Ketika aku melangkah, Mike mengamatiku dari ujung kepala hingga ujung kaki dari balik gelas kopinya.
"Kenapa kau di sini?" tanyaku yang sebenarnya sudah tahu dengan jawaban apa yang akan keluar dari mulutnya, tapi tetap saja menanyakannya.
"Karena aku menginginkannya," jawabnya santai. "Kemarilah, makan sarapanmu juga."
Bukannya mendekat, aku malah berjalan menuju meja rias dan menyisir rambut, mengabaikan Mike dengan sarapan yang terhidang di hadapannya.
"Jika dalam dua menit kau tidak juga memakan sarapanmu, akan kupastikan kau menyesalinya nanti," ancam Mike geram karena diabaikan.
Aku melirik bayangan Mike yang terpantul di cermin. Wajahnya terlihat serius dan mengancam. Membuatku bergidik ngeri. Setelah merapikan rambut, aku langsung bergegas mengambil posisi duduk berseberangan dengan Mike.
Sarapan kami pagi ini adalah segelas kopi untuk Mike, susu untukku, serta roti croissant yang bagian dalamnya diisi dengan sayuran, irisan tomat, dan daging asap.
Ide siapa ini? Tanyaku pada diri sendiri saat melihat sarapan itu. Aku sedikit ragu untuk mencoba menu baru ini. Akan tetapi aktivitas semalam yang sangat melelahkan membuatku merasa sangat lapar.

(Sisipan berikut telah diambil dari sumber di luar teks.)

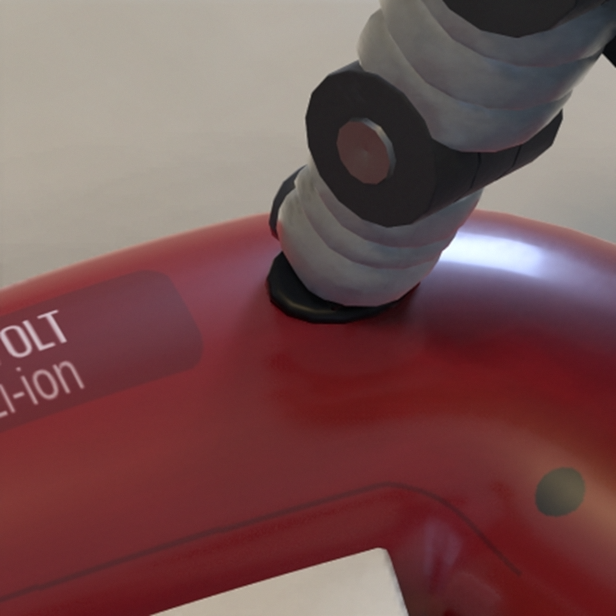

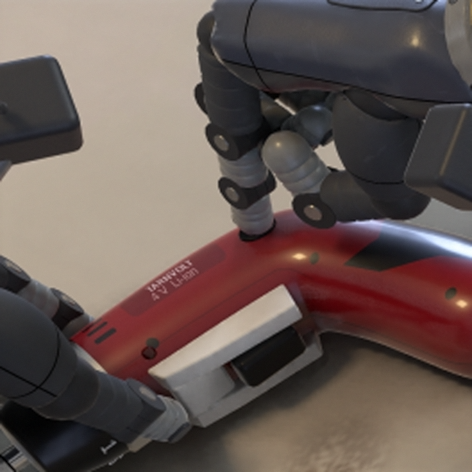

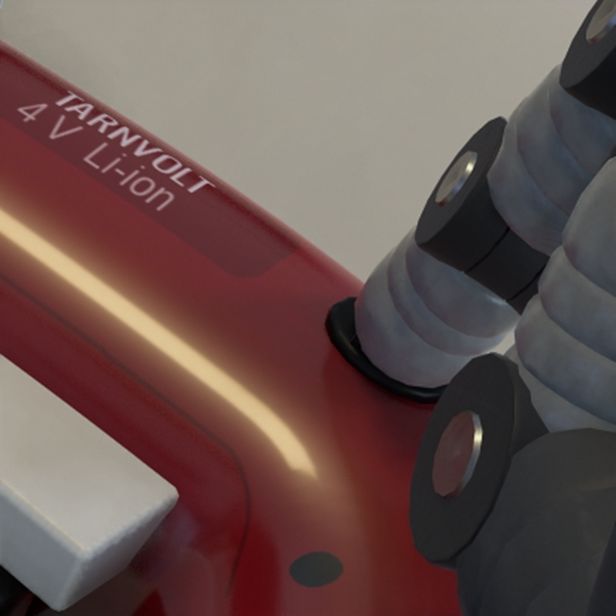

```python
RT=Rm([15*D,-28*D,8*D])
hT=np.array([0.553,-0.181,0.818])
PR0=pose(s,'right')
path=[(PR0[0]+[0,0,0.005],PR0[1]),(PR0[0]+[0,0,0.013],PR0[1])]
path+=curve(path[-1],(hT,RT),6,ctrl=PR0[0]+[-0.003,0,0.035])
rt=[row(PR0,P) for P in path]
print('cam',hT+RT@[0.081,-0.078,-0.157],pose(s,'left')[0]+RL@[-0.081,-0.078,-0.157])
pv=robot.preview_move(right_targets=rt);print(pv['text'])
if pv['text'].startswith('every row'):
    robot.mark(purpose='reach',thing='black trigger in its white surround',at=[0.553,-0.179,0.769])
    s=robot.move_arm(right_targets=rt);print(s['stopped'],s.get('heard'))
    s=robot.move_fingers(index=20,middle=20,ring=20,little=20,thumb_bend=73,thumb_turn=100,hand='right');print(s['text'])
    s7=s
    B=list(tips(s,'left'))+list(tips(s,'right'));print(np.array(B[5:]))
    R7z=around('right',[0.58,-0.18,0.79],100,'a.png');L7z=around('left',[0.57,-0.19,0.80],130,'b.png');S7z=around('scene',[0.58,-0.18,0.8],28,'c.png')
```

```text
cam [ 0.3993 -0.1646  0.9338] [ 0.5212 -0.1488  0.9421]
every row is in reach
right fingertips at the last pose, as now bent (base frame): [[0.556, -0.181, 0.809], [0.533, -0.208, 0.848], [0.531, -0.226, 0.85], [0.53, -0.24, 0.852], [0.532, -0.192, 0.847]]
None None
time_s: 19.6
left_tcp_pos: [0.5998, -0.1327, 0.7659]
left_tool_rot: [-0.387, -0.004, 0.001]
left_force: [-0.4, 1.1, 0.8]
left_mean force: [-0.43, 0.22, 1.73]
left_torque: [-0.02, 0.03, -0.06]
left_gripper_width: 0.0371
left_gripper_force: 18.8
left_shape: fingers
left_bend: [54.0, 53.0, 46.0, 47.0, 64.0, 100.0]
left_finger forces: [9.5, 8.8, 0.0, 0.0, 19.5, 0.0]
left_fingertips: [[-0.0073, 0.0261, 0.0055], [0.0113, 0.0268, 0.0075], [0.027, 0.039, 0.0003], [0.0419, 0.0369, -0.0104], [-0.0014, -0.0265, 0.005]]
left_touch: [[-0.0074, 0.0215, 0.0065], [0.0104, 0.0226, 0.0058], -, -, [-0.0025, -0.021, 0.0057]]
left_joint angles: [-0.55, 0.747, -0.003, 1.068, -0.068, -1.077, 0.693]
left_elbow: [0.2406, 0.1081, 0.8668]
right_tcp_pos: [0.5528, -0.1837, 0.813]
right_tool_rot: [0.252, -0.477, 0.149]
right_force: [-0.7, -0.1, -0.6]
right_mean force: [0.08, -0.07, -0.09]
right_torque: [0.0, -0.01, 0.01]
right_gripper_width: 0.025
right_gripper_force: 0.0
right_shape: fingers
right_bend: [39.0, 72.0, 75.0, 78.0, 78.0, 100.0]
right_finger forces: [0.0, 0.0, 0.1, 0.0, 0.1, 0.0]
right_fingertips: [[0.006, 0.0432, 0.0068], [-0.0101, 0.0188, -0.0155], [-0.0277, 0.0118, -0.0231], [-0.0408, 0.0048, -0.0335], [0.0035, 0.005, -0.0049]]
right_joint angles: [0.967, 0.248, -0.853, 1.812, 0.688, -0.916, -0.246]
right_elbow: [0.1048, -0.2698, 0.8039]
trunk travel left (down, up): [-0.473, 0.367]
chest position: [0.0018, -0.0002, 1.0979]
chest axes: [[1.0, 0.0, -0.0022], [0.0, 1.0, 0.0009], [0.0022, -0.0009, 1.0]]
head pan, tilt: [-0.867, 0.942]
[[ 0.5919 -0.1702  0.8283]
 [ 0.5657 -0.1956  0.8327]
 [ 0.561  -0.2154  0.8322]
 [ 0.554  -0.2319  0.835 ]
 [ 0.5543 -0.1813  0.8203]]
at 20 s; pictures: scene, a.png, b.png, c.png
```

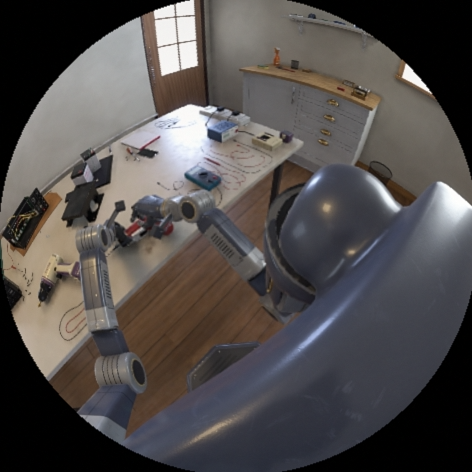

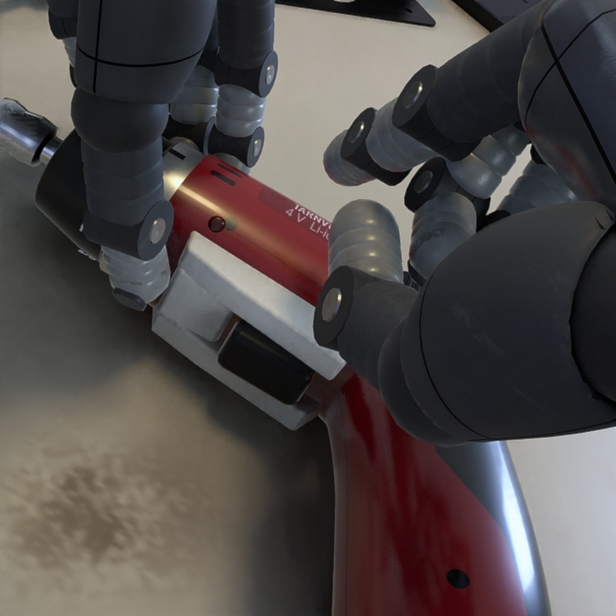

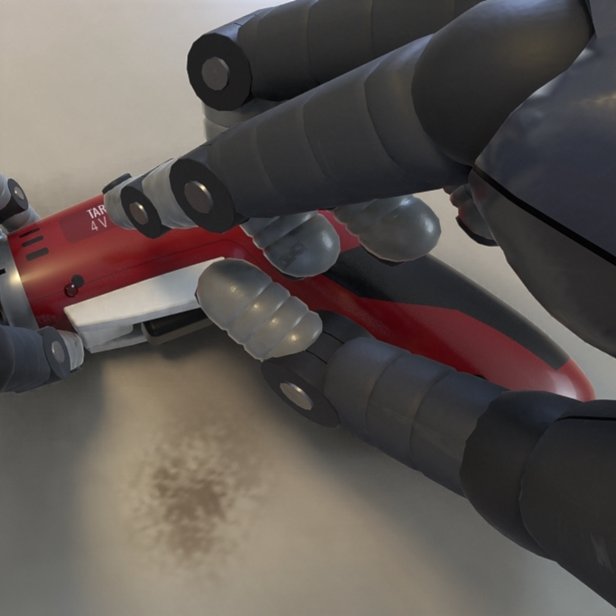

Kutatap roti tersebut sambil menimbang-nimbang apakah harus membongkar isinya dan memakan sayuran yang ada di dalamnya lebih dulu, atau langsung menggigitnya saja dalam satu kali gigit, yang berarti aku harus membuka mulut lebar-lebar agar tidak membuat isinya tercerai berai.
"Apa kau butuh bantuan untuk memasukkannya ke dalam mulutmu?" Mike menatapku yang hanya diam menghadap piring. "Kau ingin aku suapi dari mulut ke mulut atau...." Mendengar hal itu, buru-buru kuangkat roti tersebut dan mengigitnya, lalu mengunyah dengan terburu-buru. Merasa tidak nyaman dengan tatapan Mike yang jelas-jelas seakan ingin menelanjangiku.
Merasa sedikit rileks setelah akhirnya Mike juga menyantap sarapannya sendiri, aku memberanikan diri untuk melancarkan aksi. "Katakan padaku jika semalam kau juga mendengar jeritan itu," ucapku sambil menatap Mike yang sedang menikmati rotinya. Aku tidak boleh takut, aku harus berani.
Mike menatapku dengan tatapan tidak suka. "Kurasa kau hanya berhalusinasi saja karena terlalu banyak membaca buku," jawabnya sambil melirik buku-buku yang ada di rak.
"Aku mendengarnya dengan jelas. Tentu saja itu bukan halusinasiku."
"Dan suara apakah itu? Suara jeritan banshee?" ledeknya. "Apa selanjutnya kau akan beranggapan bahwa salah seorang penghuni rumah ini akan segera mati?" Pria itu lalu menyesap kopinya lagi sambil menatapku dengan tatapan mengejek.
"Aku yakin itu bukan suara banshee. Ini Amerika, bukan daratan Eropa. Tidak ada yang seperti itu," balasku tak mau kalah.
"Lantas apa?" tanyanya balik. "Aku sangat yakin kau terlalu banyak membaca buku cerita." Ia masih saja berpura-pura tidak tahu, membuatku mendadak kehilangan semangat untuk terus bertanya.
Akhirnya aku hanya sibuk dalam pikiran sendiri, memikirkan suara jeritan semalam yang terasa ambigu. Tidak tahu apakah itu jeritan perempuan ataupun laki-laki. Yang jelas itu merupakan jeritan akan rasa sakit. Ya, pasti jeritan akan rasa sakit.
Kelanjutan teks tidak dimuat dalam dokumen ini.